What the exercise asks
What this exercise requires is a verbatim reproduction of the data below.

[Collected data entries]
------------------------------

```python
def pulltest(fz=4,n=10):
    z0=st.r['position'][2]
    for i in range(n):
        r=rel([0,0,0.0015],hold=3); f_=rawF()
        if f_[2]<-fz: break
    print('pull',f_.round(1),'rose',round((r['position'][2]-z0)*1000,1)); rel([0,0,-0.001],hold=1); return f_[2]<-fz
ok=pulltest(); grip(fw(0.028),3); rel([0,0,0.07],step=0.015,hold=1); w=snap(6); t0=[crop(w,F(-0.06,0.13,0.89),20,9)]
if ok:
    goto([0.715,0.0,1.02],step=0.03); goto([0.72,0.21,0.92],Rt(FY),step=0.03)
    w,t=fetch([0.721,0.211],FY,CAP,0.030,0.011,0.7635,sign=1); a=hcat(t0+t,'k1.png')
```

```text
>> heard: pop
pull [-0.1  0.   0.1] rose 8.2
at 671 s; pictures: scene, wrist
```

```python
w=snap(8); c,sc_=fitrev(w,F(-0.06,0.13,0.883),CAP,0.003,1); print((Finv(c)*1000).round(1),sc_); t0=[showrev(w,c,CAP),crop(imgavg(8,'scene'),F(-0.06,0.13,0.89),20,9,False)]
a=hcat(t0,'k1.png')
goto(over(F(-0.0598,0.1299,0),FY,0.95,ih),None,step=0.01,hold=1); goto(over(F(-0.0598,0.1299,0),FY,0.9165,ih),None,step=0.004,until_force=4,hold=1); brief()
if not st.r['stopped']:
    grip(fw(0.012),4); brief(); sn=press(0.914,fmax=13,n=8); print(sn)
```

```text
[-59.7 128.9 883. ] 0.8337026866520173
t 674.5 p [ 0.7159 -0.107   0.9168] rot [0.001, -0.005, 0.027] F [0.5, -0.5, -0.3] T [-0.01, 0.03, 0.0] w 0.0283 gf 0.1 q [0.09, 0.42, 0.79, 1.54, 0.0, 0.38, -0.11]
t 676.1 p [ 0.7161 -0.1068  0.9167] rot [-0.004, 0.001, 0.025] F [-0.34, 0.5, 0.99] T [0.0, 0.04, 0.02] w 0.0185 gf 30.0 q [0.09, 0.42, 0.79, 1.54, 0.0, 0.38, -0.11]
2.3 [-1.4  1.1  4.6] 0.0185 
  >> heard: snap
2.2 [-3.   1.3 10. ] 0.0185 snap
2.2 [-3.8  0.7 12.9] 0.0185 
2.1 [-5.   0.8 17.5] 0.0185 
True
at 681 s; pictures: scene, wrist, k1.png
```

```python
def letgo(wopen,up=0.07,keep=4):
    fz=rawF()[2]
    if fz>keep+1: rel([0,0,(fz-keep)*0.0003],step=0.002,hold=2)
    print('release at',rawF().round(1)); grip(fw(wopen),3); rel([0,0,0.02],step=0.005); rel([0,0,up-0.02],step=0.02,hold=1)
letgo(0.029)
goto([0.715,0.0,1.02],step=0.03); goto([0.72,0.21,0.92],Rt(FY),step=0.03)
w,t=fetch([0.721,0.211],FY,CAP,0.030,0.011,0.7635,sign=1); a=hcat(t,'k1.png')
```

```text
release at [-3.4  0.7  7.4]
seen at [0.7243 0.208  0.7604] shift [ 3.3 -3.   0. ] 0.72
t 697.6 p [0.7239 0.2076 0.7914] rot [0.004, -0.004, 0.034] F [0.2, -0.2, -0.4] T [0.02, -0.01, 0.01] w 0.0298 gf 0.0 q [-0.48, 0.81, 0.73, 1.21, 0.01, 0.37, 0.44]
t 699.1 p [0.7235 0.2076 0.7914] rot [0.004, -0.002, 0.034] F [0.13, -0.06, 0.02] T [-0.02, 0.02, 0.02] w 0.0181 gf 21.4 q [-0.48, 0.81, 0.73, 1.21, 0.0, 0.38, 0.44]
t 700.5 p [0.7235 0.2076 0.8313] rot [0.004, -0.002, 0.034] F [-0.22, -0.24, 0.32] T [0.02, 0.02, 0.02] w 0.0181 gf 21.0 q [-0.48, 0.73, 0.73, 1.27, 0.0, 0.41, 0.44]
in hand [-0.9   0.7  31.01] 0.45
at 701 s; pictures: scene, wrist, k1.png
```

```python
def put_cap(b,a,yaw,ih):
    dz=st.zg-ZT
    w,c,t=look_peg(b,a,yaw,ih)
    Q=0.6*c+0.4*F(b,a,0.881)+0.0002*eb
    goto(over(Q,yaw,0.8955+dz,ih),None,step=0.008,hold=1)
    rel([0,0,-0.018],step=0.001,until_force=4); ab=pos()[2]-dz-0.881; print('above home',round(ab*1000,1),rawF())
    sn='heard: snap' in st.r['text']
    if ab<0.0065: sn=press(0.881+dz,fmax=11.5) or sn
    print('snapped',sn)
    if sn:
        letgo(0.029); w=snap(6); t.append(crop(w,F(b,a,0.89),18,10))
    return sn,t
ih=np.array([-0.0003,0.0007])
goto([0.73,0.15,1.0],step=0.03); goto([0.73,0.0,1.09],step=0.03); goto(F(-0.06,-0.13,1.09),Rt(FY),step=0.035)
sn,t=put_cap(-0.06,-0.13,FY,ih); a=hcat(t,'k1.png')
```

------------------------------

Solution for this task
```python
def pulltest(fz=4,n=10):
    z0=st.r['position'][2]
    for i in range(n):
        r=rel([0,0,0.0015],hold=3); f_=rawF()
        if f_[2]<-fz: break
    print('pull',f_.round(1),'rose',round((r['position'][2]-z0)*1000,1)); rel([0,0,-0.001],hold=1); return f_[2]<-fz
ok=pulltest(); grip(fw(0.028),3); rel([0,0,0.07],step=0.015,hold=1); w=snap(6); t0=[crop(w,F(-0.06,0.13,0.89),20,9)]
if ok:
    goto([0.715,0.0,1.02],step=0.03); goto([0.72,0.21,0.92],Rt(FY),step=0.03)
    w,t=fetch([0.721,0.211],FY,CAP,0.030,0.011,0.7635,sign=1); a=hcat(t0+t,'k1.png')
```

```text
>> heard: pop
pull [-0.1  0.   0.1] rose 8.2
at 671 s; pictures: scene, wrist
```

```python
w=snap(8); c,sc_=fitrev(w,F(-0.06,0.13,0.883),CAP,0.003,1); print((Finv(c)*1000).round(1),sc_); t0=[showrev(w,c,CAP),crop(imgavg(8,'scene'),F(-0.06,0.13,0.89),20,9,False)]
a=hcat(t0,'k1.png')
goto(over(F(-0.0598,0.1299,0),FY,0.95,ih),None,step=0.01,hold=1); goto(over(F(-0.0598,0.1299,0),FY,0.9165,ih),None,step=0.004,until_force=4,hold=1); brief()
if not st.r['stopped']:
    grip(fw(0.012),4); brief(); sn=press(0.914,fmax=13,n=8); print(sn)
```

```text
[-59.7 128.9 883. ] 0.8337026866520173
t 674.5 p [ 0.7159 -0.107   0.9168] rot [0.001, -0.005, 0.027] F [0.5, -0.5, -0.3] T [-0.01, 0.03, 0.0] w 0.0283 gf 0.1 q [0.09, 0.42, 0.79, 1.54, 0.0, 0.38, -0.11]
t 676.1 p [ 0.7161 -0.1068  0.9167] rot [-0.004, 0.001, 0.025] F [-0.34, 0.5, 0.99] T [0.0, 0.04, 0.02] w 0.0185 gf 30.0 q [0.09, 0.42, 0.79, 1.54, 0.0, 0.38, -0.11]
2.3 [-1.4  1.1  4.6] 0.0185 
  >> heard: snap
2.2 [-3.   1.3 10. ] 0.0185 snap
2.2 [-3.8  0.7 12.9] 0.0185 
2.1 [-5.   0.8 17.5] 0.0185 
True
at 681 s; pictures: scene, wrist, k1.png
```

```python
def letgo(wopen,up=0.07,keep=4):
    fz=rawF()[2]
    if fz>keep+1: rel([0,0,(fz-keep)*0.0003],step=0.002,hold=2)
    print('release at',rawF().round(1)); grip(fw(wopen),3); rel([0,0,0.02],step=0.005); rel([0,0,up-0.02],step=0.02,hold=1)
letgo(0.029)
goto([0.715,0.0,1.02],step=0.03); goto([0.72,0.21,0.92],Rt(FY),step=0.03)
w,t=fetch([0.721,0.211],FY,CAP,0.030,0.011,0.7635,sign=1); a=hcat(t,'k1.png')
```

```text
release at [-3.4  0.7  7.4]
seen at [0.7243 0.208  0.7604] shift [ 3.3 -3.   0. ] 0.72
t 697.6 p [0.7239 0.2076 0.7914] rot [0.004, -0.004, 0.034] F [0.2, -0.2, -0.4] T [0.02, -0.01, 0.01] w 0.0298 gf 0.0 q [-0.48, 0.81, 0.73, 1.21, 0.01, 0.37, 0.44]
t 699.1 p [0.7235 0.2076 0.7914] rot [0.004, -0.002, 0.034] F [0.13, -0.06, 0.02] T [-0.02, 0.02, 0.02] w 0.0181 gf 21.4 q [-0.48, 0.81, 0.73, 1.21, 0.0, 0.38, 0.44]
t 700.5 p [0.7235 0.2076 0.8313] rot [0.004, -0.002, 0.034] F [-0.22, -0.24, 0.32] T [0.02, 0.02, 0.02] w 0.0181 gf 21.0 q [-0.48, 0.73, 0.73, 1.27, 0.0, 0.41, 0.44]
in hand [-0.9   0.7  31.01] 0.45
at 701 s; pictures: scene, wrist, k1.png
```

```python
def put_cap(b,a,yaw,ih):
    dz=st.zg-ZT
    w,c,t=look_peg(b,a,yaw,ih)
    Q=0.6*c+0.4*F(b,a,0.881)+0.0002*eb
    goto(over(Q,yaw,0.8955+dz,ih),None,step=0.008,hold=1)
    rel([0,0,-0.018],step=0.001,until_force=4); ab=pos()[2]-dz-0.881; print('above home',round(ab*1000,1),rawF())
    sn='heard: snap' in st.r['text']
    if ab<0.0065: sn=press(0.881+dz,fmax=11.5) or sn
    print('snapped',sn)
    if sn:
        letgo(0.029); w=snap(6); t.append(crop(w,F(b,a,0.89),18,10))
    return sn,t
ih=np.array([-0.0003,0.0007])
goto([0.73,0.15,1.0],step=0.03); goto([0.73,0.0,1.09],step=0.03); goto(F(-0.06,-0.13,1.09),Rt(FY),step=0.035)
sn,t=put_cap(-0.06,-0.13,FY,ih); a=hcat(t,'k1.png')
```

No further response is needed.